Comment réussir une garde alternée?

Comment réussir une garde alternée?
Pour des enfants petits, préférer un cycle court : trois jours chez un parent, quatre chez l’autre. - © LuminaStock

Aujourd’hui, un enfant de divorcés sur cinq vit alternativement chez son père et chez sa mère, le plus souvent une semaine chez l’un, une semaine chez l’autre… Les conseils de Stéphane Valory, avocat, pour bien comprendre le fonctionnement de ce mode de garde.

Depuis son instauration par la loi du 4 mars 2002, la pratique de la garde alternée n’a cessé d’augmenter. En 2003, ce mode de garde était décidé dans 12% des divorces et 7% des séparations. En 2012, 17% des enfants de couples divorcés ou séparés vivaient en garde alternée : 21% en cas de divorce et 11% en cas de séparation (Infostat Justice, janvier 2015).

Désormais, même si la résidence chez la mère demeure largement majoritaire, elle n’est plus automatique.

Dans quelles conditions peut-on y recourir ?

La loi ne fixe aucune condition, mais la garde alternée n’est en aucun cas un droit et elle doit respecter l’intérêt de l’enfant. Dans 80 % des cas, les parents s’entendent sur le choix de la résidence habituelle de l’enfant.

Avant d’entériner leur accord, le juge aux affaires familiales vérifie, en cas de résidence alternée,
– la proximité des domiciles,
– la distance qui les sépare de l’école,
– la taille des logements
– ou encore la fréquence de l’alternance au regard de l’âge de l’enfant.

Peut-elle être mise en place quel que soit l’âge de l’enfant ?

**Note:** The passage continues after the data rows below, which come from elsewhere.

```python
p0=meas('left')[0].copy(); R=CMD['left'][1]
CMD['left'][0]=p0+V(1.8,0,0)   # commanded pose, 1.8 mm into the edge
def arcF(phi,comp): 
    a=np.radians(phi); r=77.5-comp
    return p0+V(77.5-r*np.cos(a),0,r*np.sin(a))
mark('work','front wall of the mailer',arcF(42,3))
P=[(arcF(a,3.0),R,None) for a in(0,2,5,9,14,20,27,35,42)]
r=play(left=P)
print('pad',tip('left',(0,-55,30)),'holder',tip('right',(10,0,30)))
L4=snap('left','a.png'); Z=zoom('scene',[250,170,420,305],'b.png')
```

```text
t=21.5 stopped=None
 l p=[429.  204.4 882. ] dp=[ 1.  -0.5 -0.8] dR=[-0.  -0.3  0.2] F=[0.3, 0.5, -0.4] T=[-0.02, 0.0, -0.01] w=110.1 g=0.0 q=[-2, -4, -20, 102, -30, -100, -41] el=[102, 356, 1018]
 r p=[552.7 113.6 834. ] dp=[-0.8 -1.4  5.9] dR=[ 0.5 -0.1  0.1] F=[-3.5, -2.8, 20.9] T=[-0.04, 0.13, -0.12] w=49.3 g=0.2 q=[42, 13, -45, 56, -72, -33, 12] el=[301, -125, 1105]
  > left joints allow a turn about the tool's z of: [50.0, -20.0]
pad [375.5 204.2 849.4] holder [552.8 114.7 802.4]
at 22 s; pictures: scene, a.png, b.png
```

Oui, mais les chiffres démontrent que la garde alternée est très rare avant l’âge de 2 ans (moins de 5 % des enfants), puis plus fréquente quand l’enfant grandit (21 % chez les 610 ans). Parents et juges admettent que ce mode de garde n’est pas recommandé pour les enfants en bas âge. Dans ce cas, la résidence habituelle chez la mère est préférée.

Peut-on déroger à la règle une semaine chez l’un, une semaine chez l’autre ?

Oui, et d’ailleurs la résidence alternée n’est pas obligatoirement égalitaire, même si les parents optent la plupart du temps – dans quasiment 90 % des cas – pour une alternance hebdomadaire. Pour les jeunes enfants, un cycle plus court – trois jours chez l’un et quatre jours chez l’autre, par exemple – peut être retenu pour éviter une coupure trop longue avec l’autre parent.

Si les parents sont d’accord, est-il nécessaire de passer devant le juge ?

Le recours au juge ne s’impose que pour les parents mariés qui décident de divorcer. Pour les autres, cette démarche est simplement recommandée afin de se protéger en cas de conflit ultérieur.

Les parents sont peu nombreux à se rendre en justice pour faire homologuer leur convention car ils craignent que la démarche soit perçue par l’autre comme un signe de défiance. Leur accord n’a alors aucune force contraignante.

L’organisation mise en place peut-elle évoluer ?

Oui, car l’accord des parents prime sur la décision du juge. Il est possible de revoir l’organisation si l’enfant vit mal la situation, par exemple parce qu’il ne supporte pas le mode de garde en alternance.

Il est fortement recommandé de faire homologuer par le juge la convention fixant les nouvelles règles. À défaut, l’autre parent sera toujours fondé à exiger l’application de l’accord d’origine.

Agenda. S’organiser en famille 2015-2016, Hugo & Cie : un agenda qui facilite l’organisation et la communication entre les parents séparés et toutes les personnes qui s’occupent de l’enfant.

La garde alternée exclut-elle le versement d’une pension alimentaire ?

Non, pas forcément. Si les parents se répartissent la garde de l’enfant de manière égale, chacun contribue de fait pour moitié à ses besoins. Mais rien ne les empêche de prévoir une pension alimentaire, notamment en cas d’inégalité de revenus. Toutefois, quand les périodes de garde ne sont pas également réparties, une pension peut être versée au parent chez qui l’enfant vit le plus longtemps. Cette question est cependant peu abordée entre parents non mariés.